Verdad es lo que os he dicho; mas porque no resbalen por ella ministros desbocados, que no saben parar ni reparar en lo justo, o consejeros que se deslizan por los arbitrios (que son de casta de hielo, cristal mentiroso, quietud fingida y engañosa firmeza, donde se pueden poner los pies, mas no tenerse), es forzoso fortalecer de justicia estas acciones, tan severa e indispensablemente, que los tributos los ponga la precisa necesidad que los pide; que la prudencia cristiana los reparta respectivamente con igualdad, y que los cobre enteros la propia causa que los ocasiona; porque poner los tributos para que los paguen los vasallos y los embolsen los que los cobran, o gastarlos en cosas para que no se pidieron, más tiene de engaño que de cobranza, y de invención que de imposición.

A esto miró el rey don Enrique III cuando, importunado de los que le aconsejaban que cargase de tributos a sus vasallos, dijo: Más miedo me dan las quejas de mis súbditos, que las cajas y los clarines y las voces de mis contrarios. Y porque no querría que conciencias vendibles se valiesen para sus robos del lugar que cité de la viuda (a quien alaba Cristo porque dio de lo que no tenía y de lo que la faltaba), quiero prevenir el ejemplo de la higuera, a quien pidió Cristo nuestro Señor fuera de sazón higos; porque los tales autorizarán con ésta, y dirán es lícito pedir a uno lo que no tiene; pues a la higuera, porque no dio a Cristo lo que no tenía y la pidió cuando no lo podía tener, la maldijo, y se secó; y pretenderán que no sólo se le puede a uno pedir lo que no tiene, sino maldecirle y arruinarle porque no lo da; alegando que luego se secó la higuera y se le cayeron las hojas.

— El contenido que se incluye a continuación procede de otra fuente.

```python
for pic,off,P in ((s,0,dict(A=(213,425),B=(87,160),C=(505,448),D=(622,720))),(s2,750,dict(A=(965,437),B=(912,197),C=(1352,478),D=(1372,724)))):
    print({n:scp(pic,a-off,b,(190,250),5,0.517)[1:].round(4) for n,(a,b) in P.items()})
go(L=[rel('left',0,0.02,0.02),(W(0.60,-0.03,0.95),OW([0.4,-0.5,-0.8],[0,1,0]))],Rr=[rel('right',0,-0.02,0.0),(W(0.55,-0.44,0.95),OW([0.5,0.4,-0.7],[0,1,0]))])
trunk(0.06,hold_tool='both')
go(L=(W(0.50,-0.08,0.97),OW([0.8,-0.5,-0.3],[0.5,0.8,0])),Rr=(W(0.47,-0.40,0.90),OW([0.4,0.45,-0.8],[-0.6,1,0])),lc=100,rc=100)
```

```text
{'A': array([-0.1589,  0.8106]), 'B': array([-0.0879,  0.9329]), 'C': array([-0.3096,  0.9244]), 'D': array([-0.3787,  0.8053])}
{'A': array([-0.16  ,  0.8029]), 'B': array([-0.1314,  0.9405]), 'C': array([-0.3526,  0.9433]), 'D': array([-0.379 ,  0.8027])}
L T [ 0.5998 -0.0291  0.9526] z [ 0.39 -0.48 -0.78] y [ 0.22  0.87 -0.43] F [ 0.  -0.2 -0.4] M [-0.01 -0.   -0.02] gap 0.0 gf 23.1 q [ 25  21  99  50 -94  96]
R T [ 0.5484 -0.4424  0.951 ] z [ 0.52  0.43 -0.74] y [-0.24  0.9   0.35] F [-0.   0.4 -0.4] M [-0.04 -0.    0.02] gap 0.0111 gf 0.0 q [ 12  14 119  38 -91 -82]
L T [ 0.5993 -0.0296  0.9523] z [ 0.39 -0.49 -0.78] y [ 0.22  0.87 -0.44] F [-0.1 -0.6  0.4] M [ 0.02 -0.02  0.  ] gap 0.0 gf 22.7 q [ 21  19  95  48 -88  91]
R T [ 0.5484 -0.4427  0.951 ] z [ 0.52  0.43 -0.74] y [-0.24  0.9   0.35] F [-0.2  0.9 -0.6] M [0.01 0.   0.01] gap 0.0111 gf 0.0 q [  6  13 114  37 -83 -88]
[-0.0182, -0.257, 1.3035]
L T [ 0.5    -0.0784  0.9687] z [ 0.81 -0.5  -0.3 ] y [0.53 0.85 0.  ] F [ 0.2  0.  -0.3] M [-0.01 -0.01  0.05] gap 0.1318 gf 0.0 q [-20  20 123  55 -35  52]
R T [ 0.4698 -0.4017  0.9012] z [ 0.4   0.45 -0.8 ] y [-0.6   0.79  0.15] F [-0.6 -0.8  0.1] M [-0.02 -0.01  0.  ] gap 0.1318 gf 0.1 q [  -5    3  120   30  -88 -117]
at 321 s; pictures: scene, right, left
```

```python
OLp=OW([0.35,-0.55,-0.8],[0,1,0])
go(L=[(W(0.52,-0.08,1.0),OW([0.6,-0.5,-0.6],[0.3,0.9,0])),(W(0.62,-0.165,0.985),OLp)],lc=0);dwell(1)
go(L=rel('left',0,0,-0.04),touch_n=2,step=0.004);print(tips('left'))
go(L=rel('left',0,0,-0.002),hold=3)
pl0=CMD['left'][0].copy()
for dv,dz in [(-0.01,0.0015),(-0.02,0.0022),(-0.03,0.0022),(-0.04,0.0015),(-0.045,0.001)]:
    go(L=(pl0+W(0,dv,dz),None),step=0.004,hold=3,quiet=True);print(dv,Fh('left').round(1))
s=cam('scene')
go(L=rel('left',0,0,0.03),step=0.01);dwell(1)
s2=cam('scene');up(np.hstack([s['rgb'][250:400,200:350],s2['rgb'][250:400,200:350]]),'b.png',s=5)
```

Señor, esto sería propiamente lo que se dice andar por las ramas; y así lo hacen estos doctores, que a imitación de Adán quieren otra vez cubrir con hojas de higuera la vergüenza de su pecado. Téngase cuenta no sean hojas de esta higuera con las que se cubren los que aconsejan se pida a uno lo que no tiene, y que le castiguen porque no dio lo que no tenía.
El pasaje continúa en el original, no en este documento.